Posted By: Debbie Clough Gerischer, IAGenWeb Volunteer
Date: 1/3/2009 at 23:42:15

History of Iowa
From Its Earliest Times to the Twentieth Century, Vol. IV.
By Benjamin F. Gue, 1903.
The Century History Company, 41 Lafayette Place, New York City.

HORACE W. BAKER during his many years of residence at Wapello has come in contact with many interests and activities, has been a school teacher, a practicing lawyer, merchant, public official and is at the high tide of his success today. Mr. Baker is a great-great-grandson of Robert Williams, one of the earliest residents of Louisa County. This family enjoys the distinction of being perhaps the only one in the state with members of the seventh generation living in Louisa County, where the ancestor Robert Williams, is buried.

Horace W. Baker was born at Wapello, February 2, 1873. His father, William L. Baker, was born in Greenwich, New York, and was a child when his parents came out to Iowa in 1850 and settled at Wapello. He grew up there, attended local schools and finished his education in the University of Iowa. He was one of the capable early-day educators of Iowa, a profession he followed for a number of years. He died in 1925 and his wife, Matie I. Jones, a native of Wapello, died in 1878. Their two children were Horace W. and Mrs. Abbie A. Yakle, the latter now deceased.

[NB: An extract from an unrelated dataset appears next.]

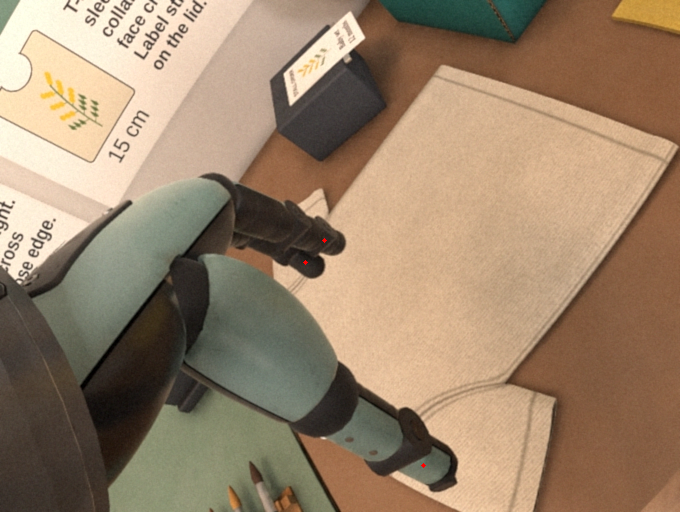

Horace W. Baker was educated at Wapello, and graduated from high school at Morning Sun in 1893, having taught two terms of school before finishing high school. For four years he was superintendent of schools at Winfield, Iowa, remaining there until 1898, when he entered the University of Iowa for the law course. The LL. B. degree was given him in 1900, and on returning to Wapello he practiced law in association with Arthur Springer until 1905. Mr. Baker was elected and served five terms, ten years, as county auditor of Louisa County and in 1918 was called upon to take up further work in connection with this office, acting as county examiner for the state auditor's department. This was his official relationship until 1925, when he resigned to engaged in the business of collector of delinquent taxes and other accounts due the counties. Mr. Baker has some valuable farming interests, real estate investments, and is one of the owners of the Commercial Hotel at Wapello. He is a member of the Masonic fraternity, belonging to Kaaba Temple of the Mystic Shrine at Davenport, thirty-second degree, is affiliated with the Knights of Pythias and Modern Woodmen of America and a Republican in politics.

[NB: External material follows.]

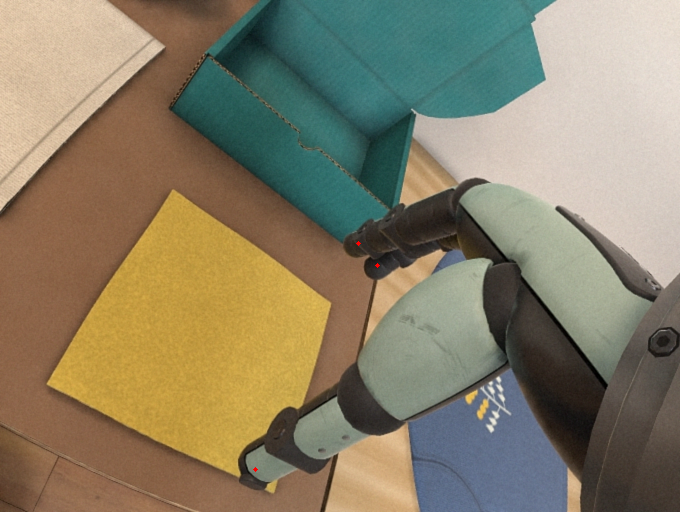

He married Miss Katharine H. Pierce of Winfield, Iowa, March 16, 1897. They have four children, Kenneth B.; Vern M.; William H. and E. Pierce. Three of their four children, Kenneth B., William Horace and E. Pierce, are members of the firm H. W. Baker Company, and are engaged in collecting accounts, having had contracts in nearly one-third of the counties of Iowa. Vern M. is connected with the American Telephone & Telegraph Company, now located in New Mexico.

Mrs. Katharine Pierce Baker is a daughter of Lyman Beecher and Lea Ann (Bandy) Pierce, who were early settlers of Des Moines County, Iowa. Mrs. Pierce came from Indiana with her parents, Mr. and Mrs. John Bandy, in 1838. Mrs. Baker represents a long line of educators, both her father and mother having been teachers in Des Moines and Louisa counties and both were students in the Yellow Springs Academy when the Civil war broke out. Lyman B. Pierce served all through the war as a member of the Second Iowa Cavalry and afterwards he wrote and published a history of his regiment. Following the war he took his family out to Kansas and for five years was superintendent of schools at Manhattan. Later he homesteaded a claim in Dickinson County, near Solomon City, Kansas. In 1876 the Pierce family returned to Iowa again located at Kossuth in Des Moines County. In 1882 they moved to Winfield, Iowa, where L. B. Pierce was active in civic and church matters. Mrs. Pierce died June 14, 1918, ad Mr. Pierce on February 20, 1922. Besides Mrs. Baker their children were: C. H. Pierce, an engineer with the Chicago, Burlington & Quincy Railway, living at Winfield; Grace, wife of William Price, a merchant at Winfield; J. Ed., owner and manager of one of the largest tile manufacturing plants in Iowa; and Mrs. Mary Pierce Van Zile, dean of women of the State Agricultural College at Kansas at Manhattan, a position she has held for the past twenty years.